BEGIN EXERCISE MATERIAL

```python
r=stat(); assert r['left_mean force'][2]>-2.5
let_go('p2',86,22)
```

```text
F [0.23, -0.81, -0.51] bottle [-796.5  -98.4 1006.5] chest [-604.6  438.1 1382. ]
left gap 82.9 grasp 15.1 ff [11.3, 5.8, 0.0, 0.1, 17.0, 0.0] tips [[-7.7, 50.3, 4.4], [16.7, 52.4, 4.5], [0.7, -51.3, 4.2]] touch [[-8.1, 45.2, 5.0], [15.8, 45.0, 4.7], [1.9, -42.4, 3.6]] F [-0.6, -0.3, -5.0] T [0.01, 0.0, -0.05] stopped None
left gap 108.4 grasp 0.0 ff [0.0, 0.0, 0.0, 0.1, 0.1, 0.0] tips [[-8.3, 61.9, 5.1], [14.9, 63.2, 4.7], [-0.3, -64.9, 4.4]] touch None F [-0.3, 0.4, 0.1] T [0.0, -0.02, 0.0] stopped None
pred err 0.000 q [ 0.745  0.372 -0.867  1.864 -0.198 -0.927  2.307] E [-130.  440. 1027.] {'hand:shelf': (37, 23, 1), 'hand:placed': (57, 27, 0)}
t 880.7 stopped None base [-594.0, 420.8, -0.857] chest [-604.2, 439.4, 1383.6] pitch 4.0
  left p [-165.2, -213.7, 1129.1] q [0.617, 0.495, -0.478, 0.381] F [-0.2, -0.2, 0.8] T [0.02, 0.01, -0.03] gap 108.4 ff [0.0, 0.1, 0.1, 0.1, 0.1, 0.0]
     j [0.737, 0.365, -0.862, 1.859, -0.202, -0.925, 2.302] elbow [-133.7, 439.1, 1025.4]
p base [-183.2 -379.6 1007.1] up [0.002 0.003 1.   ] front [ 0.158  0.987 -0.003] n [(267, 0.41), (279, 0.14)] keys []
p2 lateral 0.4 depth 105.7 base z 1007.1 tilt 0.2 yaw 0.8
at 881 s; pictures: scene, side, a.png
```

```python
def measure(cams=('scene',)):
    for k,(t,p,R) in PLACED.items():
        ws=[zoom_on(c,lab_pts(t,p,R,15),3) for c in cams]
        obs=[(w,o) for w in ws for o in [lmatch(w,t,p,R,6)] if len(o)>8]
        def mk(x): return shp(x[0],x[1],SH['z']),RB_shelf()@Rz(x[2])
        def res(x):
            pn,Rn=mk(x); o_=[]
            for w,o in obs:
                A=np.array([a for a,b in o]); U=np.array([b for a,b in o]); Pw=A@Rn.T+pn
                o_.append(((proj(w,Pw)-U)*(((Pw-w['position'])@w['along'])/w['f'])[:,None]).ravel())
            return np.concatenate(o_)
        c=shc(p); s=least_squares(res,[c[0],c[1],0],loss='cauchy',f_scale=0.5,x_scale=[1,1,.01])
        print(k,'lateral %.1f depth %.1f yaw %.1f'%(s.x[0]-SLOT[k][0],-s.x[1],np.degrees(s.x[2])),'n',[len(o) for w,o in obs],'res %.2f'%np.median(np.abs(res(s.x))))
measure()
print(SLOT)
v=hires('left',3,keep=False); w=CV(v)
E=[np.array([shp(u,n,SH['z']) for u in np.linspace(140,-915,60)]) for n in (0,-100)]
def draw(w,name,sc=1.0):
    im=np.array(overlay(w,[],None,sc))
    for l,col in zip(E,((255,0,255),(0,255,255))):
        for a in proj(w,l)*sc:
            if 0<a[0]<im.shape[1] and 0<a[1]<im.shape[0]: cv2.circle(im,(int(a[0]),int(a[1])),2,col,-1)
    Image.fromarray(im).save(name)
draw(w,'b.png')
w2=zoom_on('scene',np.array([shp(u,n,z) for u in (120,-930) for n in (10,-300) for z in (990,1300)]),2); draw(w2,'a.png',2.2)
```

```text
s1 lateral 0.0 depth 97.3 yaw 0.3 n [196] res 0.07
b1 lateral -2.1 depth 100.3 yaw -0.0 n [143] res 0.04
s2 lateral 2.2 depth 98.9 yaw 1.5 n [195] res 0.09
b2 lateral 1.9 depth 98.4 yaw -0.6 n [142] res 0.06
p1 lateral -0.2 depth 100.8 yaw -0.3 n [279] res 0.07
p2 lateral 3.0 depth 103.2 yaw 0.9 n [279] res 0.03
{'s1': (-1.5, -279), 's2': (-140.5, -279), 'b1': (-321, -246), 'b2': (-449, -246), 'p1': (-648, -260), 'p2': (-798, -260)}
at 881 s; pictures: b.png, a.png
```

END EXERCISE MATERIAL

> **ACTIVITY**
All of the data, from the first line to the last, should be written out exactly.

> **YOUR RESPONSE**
```python
r=stat(); assert r['left_mean force'][2]>-2.5
let_go('p2',86,22)
```

```text
F [0.23, -0.81, -0.51] bottle [-796.5  -98.4 1006.5] chest [-604.6  438.1 1382. ]
left gap 82.9 grasp 15.1 ff [11.3, 5.8, 0.0, 0.1, 17.0, 0.0] tips [[-7.7, 50.3, 4.4], [16.7, 52.4, 4.5], [0.7, -51.3, 4.2]] touch [[-8.1, 45.2, 5.0], [15.8, 45.0, 4.7], [1.9, -42.4, 3.6]] F [-0.6, -0.3, -5.0] T [0.01, 0.0, -0.05] stopped None
left gap 108.4 grasp 0.0 ff [0.0, 0.0, 0.0, 0.1, 0.1, 0.0] tips [[-8.3, 61.9, 5.1], [14.9, 63.2, 4.7], [-0.3, -64.9, 4.4]] touch None F [-0.3, 0.4, 0.1] T [0.0, -0.02, 0.0] stopped None
pred err 0.000 q [ 0.745  0.372 -0.867  1.864 -0.198 -0.927  2.307] E [-130.  440. 1027.] {'hand:shelf': (37, 23, 1), 'hand:placed': (57, 27, 0)}
t 880.7 stopped None base [-594.0, 420.8, -0.857] chest [-604.2, 439.4, 1383.6] pitch 4.0
  left p [-165.2, -213.7, 1129.1] q [0.617, 0.495, -0.478, 0.381] F [-0.2, -0.2, 0.8] T [0.02, 0.01, -0.03] gap 108.4 ff [0.0, 0.1, 0.1, 0.1, 0.1, 0.0]
     j [0.737, 0.365, -0.862, 1.859, -0.202, -0.925, 2.302] elbow [-133.7, 439.1, 1025.4]
p base [-183.2 -379.6 1007.1] up [0.002 0.003 1.   ] front [ 0.158  0.987 -0.003] n [(267, 0.41), (279, 0.14)] keys []
p2 lateral 0.4 depth 105.7 base z 1007.1 tilt 0.2 yaw 0.8
at 881 s; pictures: scene, side, a.png
```

```python
def measure(cams=('scene',)):
    for k,(t,p,R) in PLACED.items():
        ws=[zoom_on(c,lab_pts(t,p,R,15),3) for c in cams]
        obs=[(w,o) for w in ws for o in [lmatch(w,t,p,R,6)] if len(o)>8]
        def mk(x): return shp(x[0],x[1],SH['z']),RB_shelf()@Rz(x[2])
        def res(x):
            pn,Rn=mk(x); o_=[]
            for w,o in obs:
                A=np.array([a for a,b in o]); U=np.array([b for a,b in o]); Pw=A@Rn.T+pn
                o_.append(((proj(w,Pw)-U)*(((Pw-w['position'])@w['along'])/w['f'])[:,None]).ravel())
            return np.concatenate(o_)
        c=shc(p); s=least_squares(res,[c[0],c[1],0],loss='cauchy',f_scale=0.5,x_scale=[1,1,.01])
        print(k,'lateral %.1f depth %.1f yaw %.1f'%(s.x[0]-SLOT[k][0],-s.x[1],np.degrees(s.x[2])),'n',[len(o) for w,o in obs],'res %.2f'%np.median(np.abs(res(s.x))))
measure()
print(SLOT)
v=hires('left',3,keep=False); w=CV(v)
E=[np.array([shp(u,n,SH['z']) for u in np.linspace(140,-915,60)]) for n in (0,-100)]
def draw(w,name,sc=1.0):
    im=np.array(overlay(w,[],None,sc))
    for l,col in zip(E,((255,0,255),(0,255,255))):
        for a in proj(w,l)*sc:
            if 0<a[0]<im.shape[1] and 0<a[1]<im.shape[0]: cv2.circle(im,(int(a[0]),int(a[1])),2,col,-1)
    Image.fromarray(im).save(name)
draw(w,'b.png')
w2=zoom_on('scene',np.array([shp(u,n,z) for u in (120,-930) for n in (10,-300) for z in (990,1300)]),2); draw(w2,'a.png',2.2)
```

```text
s1 lateral 0.0 depth 97.3 yaw 0.3 n [196] res 0.07
b1 lateral -2.1 depth 100.3 yaw -0.0 n [143] res 0.04
s2 lateral 2.2 depth 98.9 yaw 1.5 n [195] res 0.09
b2 lateral 1.9 depth 98.4 yaw -0.6 n [142] res 0.06
p1 lateral -0.2 depth 100.8 yaw -0.3 n [279] res 0.07
p2 lateral 3.0 depth 103.2 yaw 0.9 n [279] res 0.03
{'s1': (-1.5, -279), 's2': (-140.5, -279), 'b1': (-321, -246), 'b2': (-449, -246), 'p1': (-648, -260), 'p2': (-798, -260)}
at 881 s; pictures: b.png, a.png
```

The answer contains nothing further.